The conflict between trademark and copyright is not a new phenomenon. For example, in Nova Wines, Inc. v. Adler Fels Winery LLC, the plaintiff and the defendant both used images of Marilyn Monroe on wine bottles.[9] The defendant had obtained the necessary copyright authorization to use the specific image of Marilyn Monroe in question, but the court held that the plaintiff had established a trade dress interest in associating Marilyn Monroe with wine—that is, the use of Marilyn Monroe's image on wine bottles had become a source-identifier for the plaintiff.[10] Accordingly, at the preliminary injunction stage, the court held that the plaintiff's authorized use of a copyrighted image nonetheless may infringe another party's trade dress.[11] Thus, ownership of a copyright may not be sufficient to authorize the use of a copyrighted work in all settings. The valid exploitation of a work under copyright law may nonetheless tread on other intellectual property rights.

The Federal Circuit weighed in on this issue in Boyle v. United States, stating that "the government's issuance of a service mark registration to [one party] cannot be construed as either authorization or consent for it to infringe [another party]'s copyright," and "possession of a service mark is not a defense to infringement of a valid copyright."[12] Although these statements were made in the context of rejecting a copyright holder's taking claim against the government for issuing a trademark, the case has been cited by decisions addressing the tension between copyright and trademark law where parties have conflicting ownership.

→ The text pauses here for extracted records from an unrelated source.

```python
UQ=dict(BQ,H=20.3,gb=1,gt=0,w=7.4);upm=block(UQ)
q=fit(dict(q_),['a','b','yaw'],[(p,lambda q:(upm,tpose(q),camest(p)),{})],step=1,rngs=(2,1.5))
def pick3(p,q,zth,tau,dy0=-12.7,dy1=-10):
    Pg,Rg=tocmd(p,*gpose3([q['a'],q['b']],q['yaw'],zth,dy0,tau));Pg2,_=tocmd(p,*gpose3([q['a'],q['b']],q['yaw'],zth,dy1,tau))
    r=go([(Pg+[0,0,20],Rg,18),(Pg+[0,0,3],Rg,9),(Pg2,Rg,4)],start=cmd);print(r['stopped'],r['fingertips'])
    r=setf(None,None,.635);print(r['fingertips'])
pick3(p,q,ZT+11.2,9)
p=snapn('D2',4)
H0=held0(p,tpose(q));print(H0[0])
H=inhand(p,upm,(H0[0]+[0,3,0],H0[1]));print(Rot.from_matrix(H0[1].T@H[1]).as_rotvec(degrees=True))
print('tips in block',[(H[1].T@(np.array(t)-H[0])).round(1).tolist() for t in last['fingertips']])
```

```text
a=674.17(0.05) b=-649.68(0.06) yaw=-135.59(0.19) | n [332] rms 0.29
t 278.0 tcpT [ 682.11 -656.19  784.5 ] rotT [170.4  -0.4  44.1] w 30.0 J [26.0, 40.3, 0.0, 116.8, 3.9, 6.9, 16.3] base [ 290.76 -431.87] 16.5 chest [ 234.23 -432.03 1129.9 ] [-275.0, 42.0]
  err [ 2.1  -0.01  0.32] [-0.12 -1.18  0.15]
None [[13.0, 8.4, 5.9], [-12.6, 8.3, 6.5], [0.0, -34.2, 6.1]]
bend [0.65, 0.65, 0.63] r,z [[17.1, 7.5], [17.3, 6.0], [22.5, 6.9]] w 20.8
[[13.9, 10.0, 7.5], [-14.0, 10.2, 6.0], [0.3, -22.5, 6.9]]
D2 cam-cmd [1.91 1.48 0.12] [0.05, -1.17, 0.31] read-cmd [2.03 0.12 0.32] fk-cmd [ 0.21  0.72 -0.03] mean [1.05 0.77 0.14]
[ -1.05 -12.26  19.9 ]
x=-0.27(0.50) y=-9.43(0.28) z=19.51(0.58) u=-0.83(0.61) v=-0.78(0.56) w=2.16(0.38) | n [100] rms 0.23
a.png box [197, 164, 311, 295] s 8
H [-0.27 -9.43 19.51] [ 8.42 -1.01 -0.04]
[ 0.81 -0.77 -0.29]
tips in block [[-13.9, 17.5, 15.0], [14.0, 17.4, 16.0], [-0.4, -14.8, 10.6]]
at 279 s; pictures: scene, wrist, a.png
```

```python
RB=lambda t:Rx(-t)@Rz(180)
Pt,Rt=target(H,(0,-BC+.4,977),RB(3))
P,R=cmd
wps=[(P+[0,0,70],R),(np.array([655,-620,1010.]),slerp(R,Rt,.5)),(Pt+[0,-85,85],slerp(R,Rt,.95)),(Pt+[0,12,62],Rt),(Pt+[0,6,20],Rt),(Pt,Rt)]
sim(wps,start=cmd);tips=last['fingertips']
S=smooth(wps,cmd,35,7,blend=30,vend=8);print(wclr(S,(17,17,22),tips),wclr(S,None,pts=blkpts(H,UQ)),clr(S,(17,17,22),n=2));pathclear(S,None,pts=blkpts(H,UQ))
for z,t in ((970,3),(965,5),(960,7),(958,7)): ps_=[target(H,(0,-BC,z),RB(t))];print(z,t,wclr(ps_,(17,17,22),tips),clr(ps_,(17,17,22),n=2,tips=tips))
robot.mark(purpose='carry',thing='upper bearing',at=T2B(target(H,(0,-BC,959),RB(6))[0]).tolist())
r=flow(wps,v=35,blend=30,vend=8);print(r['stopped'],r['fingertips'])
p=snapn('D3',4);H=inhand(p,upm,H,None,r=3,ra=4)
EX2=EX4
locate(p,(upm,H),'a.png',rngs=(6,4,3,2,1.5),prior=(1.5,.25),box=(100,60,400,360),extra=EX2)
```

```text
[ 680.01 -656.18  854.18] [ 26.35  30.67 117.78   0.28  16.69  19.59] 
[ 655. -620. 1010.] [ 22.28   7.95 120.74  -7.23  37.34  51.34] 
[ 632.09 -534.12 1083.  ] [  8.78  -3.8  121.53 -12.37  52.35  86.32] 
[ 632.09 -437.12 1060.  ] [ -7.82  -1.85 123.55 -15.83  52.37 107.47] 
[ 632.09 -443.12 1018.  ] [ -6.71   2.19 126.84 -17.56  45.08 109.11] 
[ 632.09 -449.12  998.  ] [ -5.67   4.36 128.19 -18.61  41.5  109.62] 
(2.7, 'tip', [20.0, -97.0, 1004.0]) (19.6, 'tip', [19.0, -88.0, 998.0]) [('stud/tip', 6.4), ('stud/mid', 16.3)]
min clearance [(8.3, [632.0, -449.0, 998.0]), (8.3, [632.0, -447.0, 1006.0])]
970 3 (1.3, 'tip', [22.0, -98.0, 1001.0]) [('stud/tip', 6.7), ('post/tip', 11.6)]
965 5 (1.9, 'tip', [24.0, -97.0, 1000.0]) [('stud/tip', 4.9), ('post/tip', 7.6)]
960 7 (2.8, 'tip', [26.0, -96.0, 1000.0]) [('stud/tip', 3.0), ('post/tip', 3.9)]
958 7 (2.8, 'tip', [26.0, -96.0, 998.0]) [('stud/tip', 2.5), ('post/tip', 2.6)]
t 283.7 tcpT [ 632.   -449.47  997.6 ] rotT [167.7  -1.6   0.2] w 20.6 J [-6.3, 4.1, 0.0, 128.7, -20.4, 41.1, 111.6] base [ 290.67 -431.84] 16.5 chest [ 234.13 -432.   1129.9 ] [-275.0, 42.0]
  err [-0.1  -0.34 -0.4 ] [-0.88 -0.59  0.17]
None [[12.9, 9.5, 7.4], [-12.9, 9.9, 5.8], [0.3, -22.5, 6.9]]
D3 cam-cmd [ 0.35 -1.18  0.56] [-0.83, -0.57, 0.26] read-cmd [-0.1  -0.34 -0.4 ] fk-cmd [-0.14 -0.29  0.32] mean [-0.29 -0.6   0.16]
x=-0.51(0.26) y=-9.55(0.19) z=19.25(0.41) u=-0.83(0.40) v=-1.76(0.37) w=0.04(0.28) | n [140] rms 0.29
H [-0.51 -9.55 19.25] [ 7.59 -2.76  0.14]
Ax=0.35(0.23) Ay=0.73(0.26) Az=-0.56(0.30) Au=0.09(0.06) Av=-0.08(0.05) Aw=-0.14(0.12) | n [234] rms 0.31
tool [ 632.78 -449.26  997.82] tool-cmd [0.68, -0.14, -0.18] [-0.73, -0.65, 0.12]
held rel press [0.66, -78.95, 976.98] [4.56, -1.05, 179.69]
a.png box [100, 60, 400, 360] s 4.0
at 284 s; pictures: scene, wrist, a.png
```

For example, in Sadhu Singh Hamdad Trust v. Ajit Newspaper Advertising, Marketing and Communications, Inc., the court denied summary judgment on a claim of copyright infringement regarding a work on which the same court had previously granted summary judgment on a claim of trademark infringement.[13] The court acknowledged that "it may appear contradictory for the Court to deny plaintiff's trademark claim, yet consider its claim of copyright infringement on the...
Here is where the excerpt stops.